4. Una interpretación. En la primera mitad de la década de 1990, Anthony Hopkins protagonizó El silencio de los corderos, Regreso a Howards End, Lo que queda del día, Tierras de Penumbra o Nixon, por citar sólo algunas películas. Con ese fragmento de filmografía, ya bastaba para pasar a la historia pero lo cierto es que, desde entonces, la trayectoria del actor inglés ha sido un tanto irregular. En este festival, la sorpresa fue mayúscula al reencontrarse con el mejor Hopkins posible en The father. A priori las expectativas eran bajas tanto respecto a la película como a su interpretación: una adaptación teatral sobre un enfermo de alzheimer se antojaba, por culpa de los prejuicios, como uno de esos papeles de lucimiento fácil que triunfan en la temporada de premios. Nada más lejos de la verdad: el Hopkins de The father es, efectivamente, un personaje al borde de la demencia, pero el actor lo aborda desde la construcción de una identidad y la posterior desorientación, y no desde el tic o el efecto. No hay fuegos artificiales, sino una deconstrucción de la que también tiene gran mérito Florian Zeller, su director. Al identificar el punto de vista de la narración con el del protagonista, los personajes se entremezclan, los escenarios se confunden, el tiempo se desvanece y todo contribuye a una sensación de soledad y desamparo que nunca es cruel con el enfermo, sino empática. Hopkins alcanza una cumbre que recuerda a la mejor Meryl Streep: esa que consigue que el espectador lea su rostro y entienda perfectamente lo que siente pero que nunca interrumpe ni se pone por encima de la película porque lo importante es que todo lo demás siga fluyendo. Conseguir esa lectura fácil de un libro complejo es tal vez el mayor reto al que puede enfrentarse un actor. Como si fuese una especie de papel-compendio de todos aquellos rasgos que lo hicieron grande, Hopkins en The father es la contención a punto de explotar, pero también la explosión que hay que contener.

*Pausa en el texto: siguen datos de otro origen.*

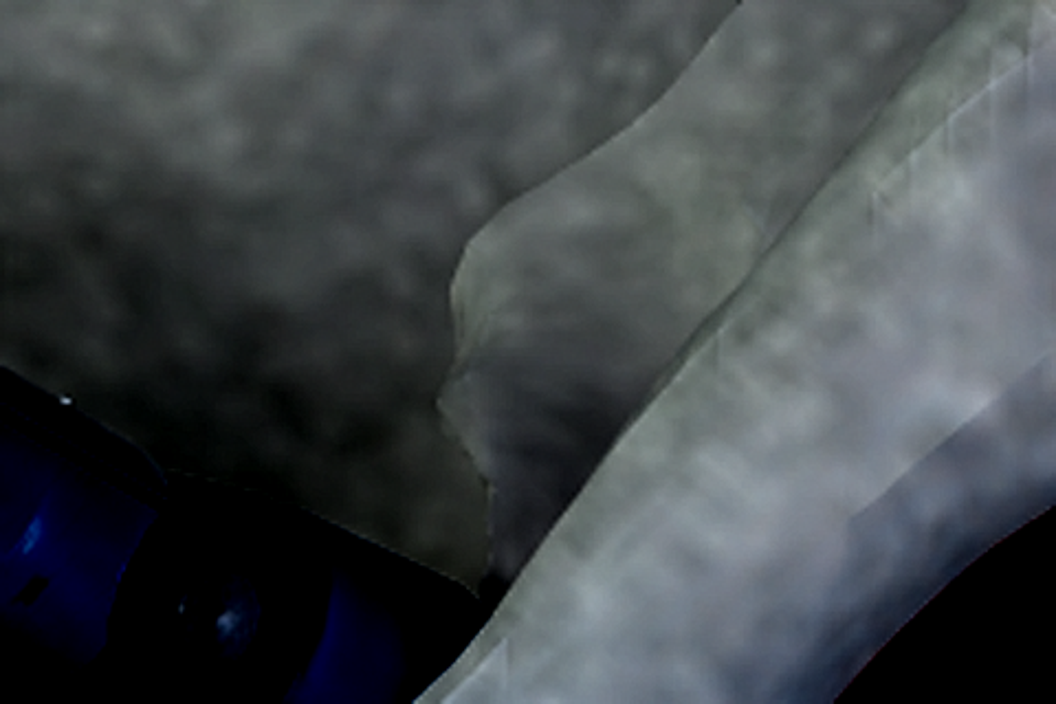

5. Un gesto. Carmen Machi mirando con lascivia la mortadela que le corta el charcutero en Un efecto óptico, para después comérsela a escondidas en el baño de una habitación de hotel de Nueva York (¿o era Burgos?). El flan de La Concejala antropófaga ya había demostrado que nadie come como Machi en pantalla, pero la película de Juan Cavestany nos muestra unos labios y una mirada que son la ilustración perfecta de la lujuria alimentaria.

6. Un cuerpo. Cuando en Passion Simple vemos el cuerpo desnudo de Serguéi Polunin, la directora Danielle Arbid decide recrearse en los tatuajes reales del bailarín ucraniano. Por razones narrativas, oculta el rostro de Vladimir Putín que el actor tiene trazado en su pecho, pero no así todas las demás figuras dibujadas en el resto del cuerpo. Así, por ejemplo, la cara tatuada de Heath Ledger caracterizado como el Joker en el brazo de Polunin se convierte en una bisagra que une la persona real con el personaje. Todo adquiere verdad, y la dirección de Arbid hace suyas las directrices de Laura Mulvey respecto al placer de la mirada.

No ha sido el único cuerpo del festival sobre el que merece la pena detenerse. Los movimientos adolescentes e impulsivos, fuera de toda lógica, de Jack Dylan Grazer en We are who we are —Guadagnino es tal vez el director actual que mejor traza los gestos de los cuerpos—; la figura de Romina Escobar cayendo al suelo desbordada en Nosotros nunca moriremos; los breves pero contundentes instantes de cercanía e intimidad entre Colin Firth y Stanley Tucci en Supernova… Todos estos ejemplos además traen consigo discursos de normalización respecto a la identidad de género, erigiendo los cuerpos pero no así sus narrativas como centros del relato.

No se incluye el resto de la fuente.